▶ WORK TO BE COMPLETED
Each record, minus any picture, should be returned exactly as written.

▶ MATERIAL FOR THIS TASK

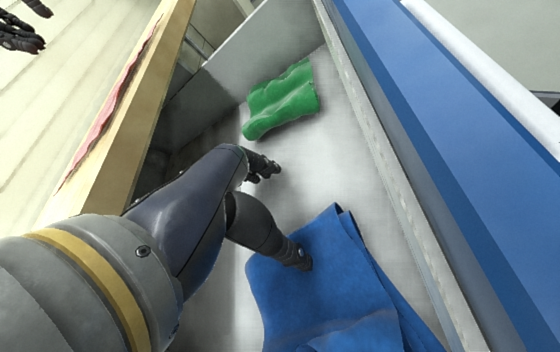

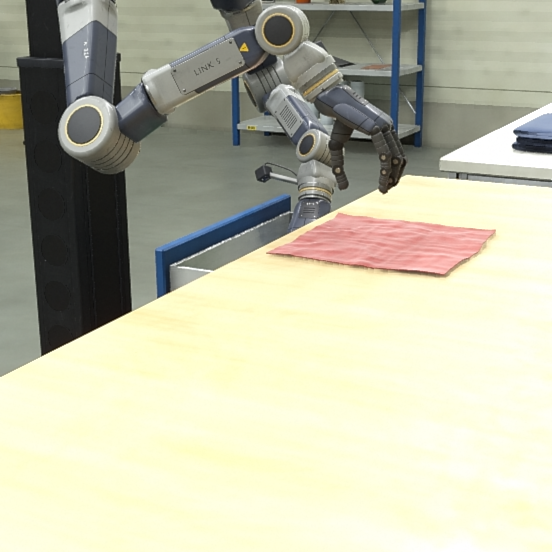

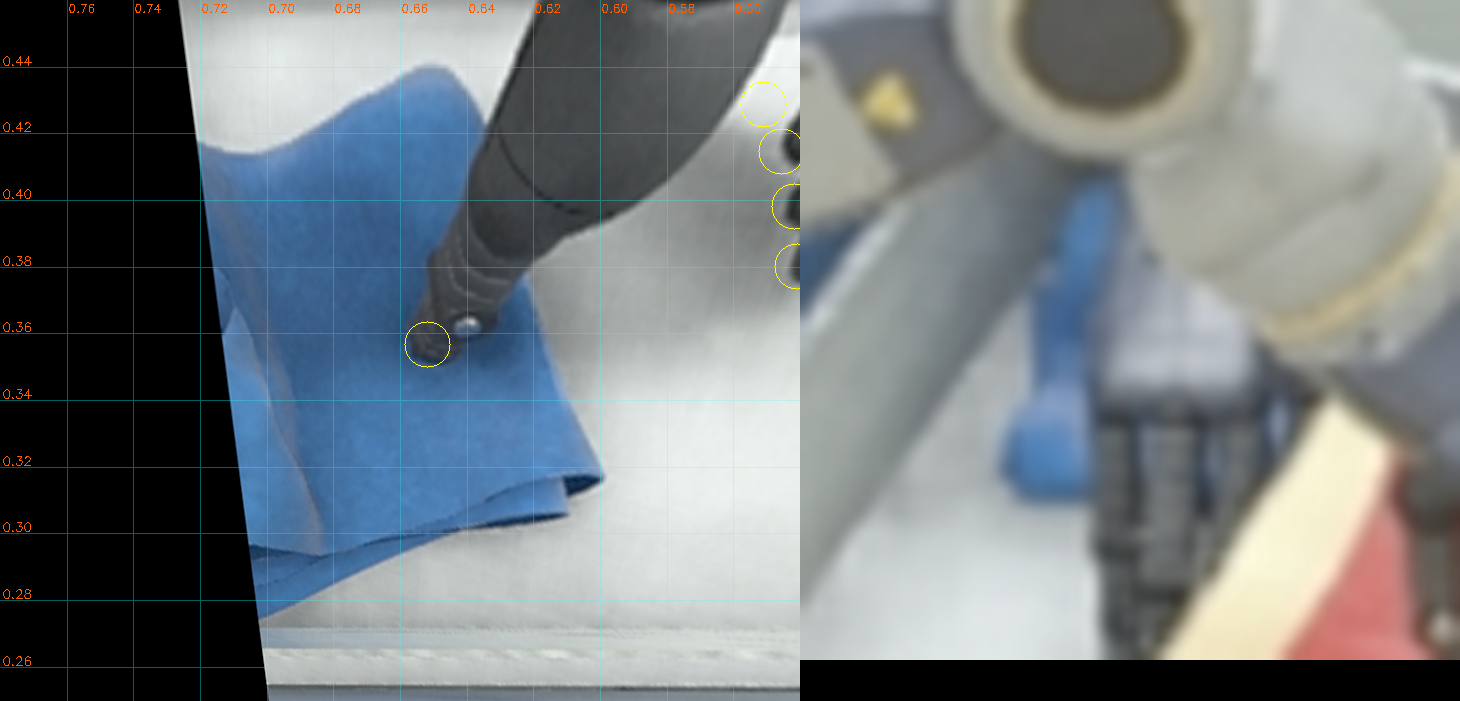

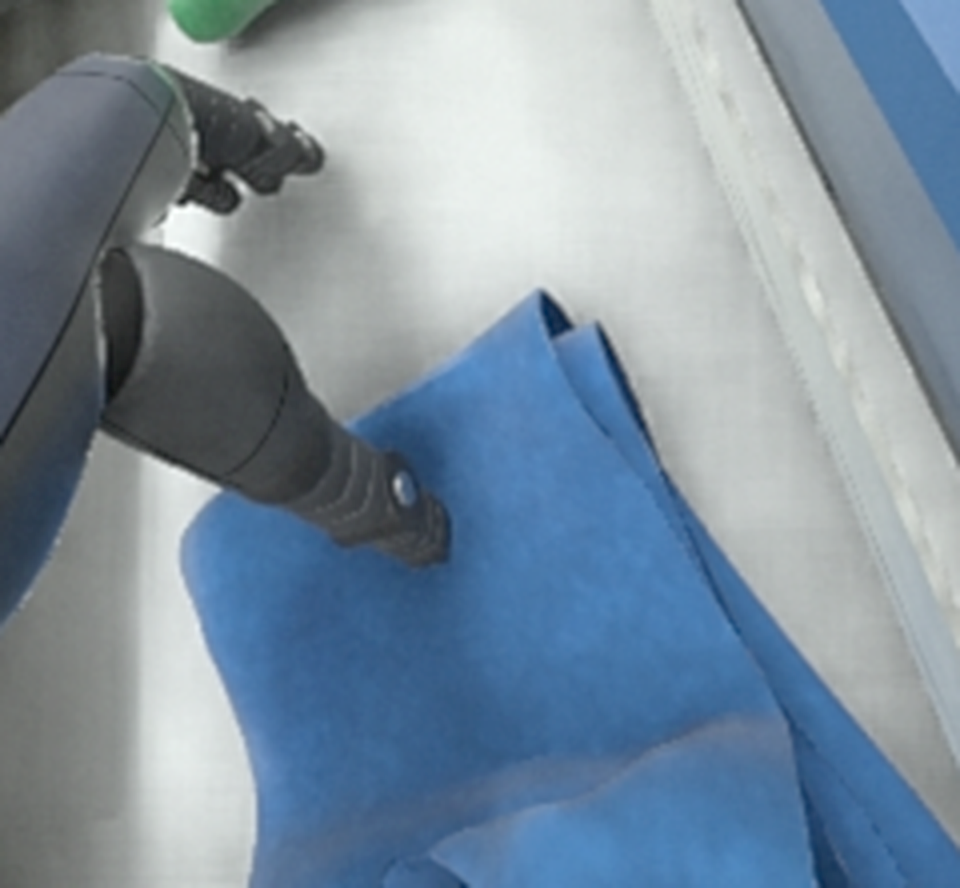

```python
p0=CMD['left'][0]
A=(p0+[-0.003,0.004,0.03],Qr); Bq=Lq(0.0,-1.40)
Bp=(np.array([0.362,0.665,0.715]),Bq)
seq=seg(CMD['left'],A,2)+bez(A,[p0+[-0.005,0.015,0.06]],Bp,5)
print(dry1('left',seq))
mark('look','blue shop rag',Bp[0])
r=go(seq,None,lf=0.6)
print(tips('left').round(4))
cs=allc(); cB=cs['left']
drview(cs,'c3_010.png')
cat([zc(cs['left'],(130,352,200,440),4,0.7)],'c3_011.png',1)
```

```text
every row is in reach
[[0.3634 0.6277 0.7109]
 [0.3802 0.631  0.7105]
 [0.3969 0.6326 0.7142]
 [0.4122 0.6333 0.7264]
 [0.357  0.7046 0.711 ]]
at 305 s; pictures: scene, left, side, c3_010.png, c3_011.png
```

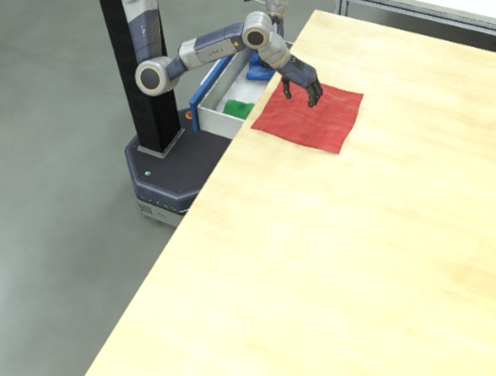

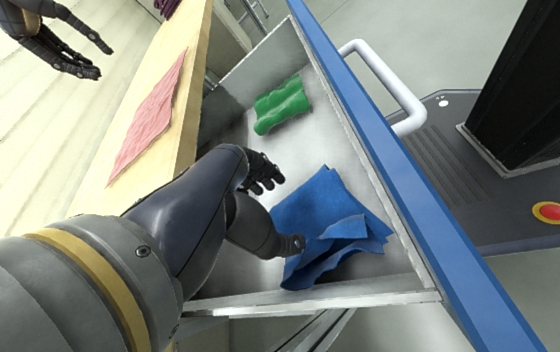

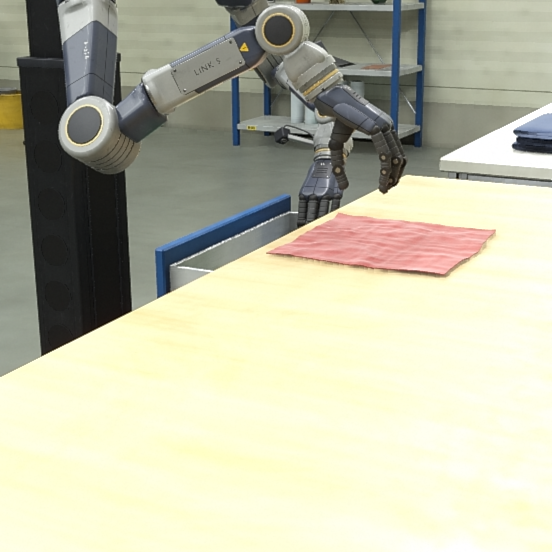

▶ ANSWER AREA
```python
p0=CMD['left'][0]
A=(p0+[-0.003,0.004,0.03],Qr); Bq=Lq(0.0,-1.40)
Bp=(np.array([0.362,0.665,0.715]),Bq)
seq=seg(CMD['left'],A,2)+bez(A,[p0+[-0.005,0.015,0.06]],Bp,5)
print(dry1('left',seq))
mark('look','blue shop rag',Bp[0])
r=go(seq,None,lf=0.6)
print(tips('left').round(4))
cs=allc(); cB=cs['left']
drview(cs,'c3_010.png')
cat([zc(cs['left'],(130,352,200,440),4,0.7)],'c3_011.png',1)
```

```text
every row is in reach
[[0.3634 0.6277 0.7109]
 [0.3802 0.631  0.7105]
 [0.3969 0.6326 0.7142]
 [0.4122 0.6333 0.7264]
 [0.357  0.7046 0.711 ]]
at 305 s; pictures: scene, left, side, c3_010.png, c3_011.png
```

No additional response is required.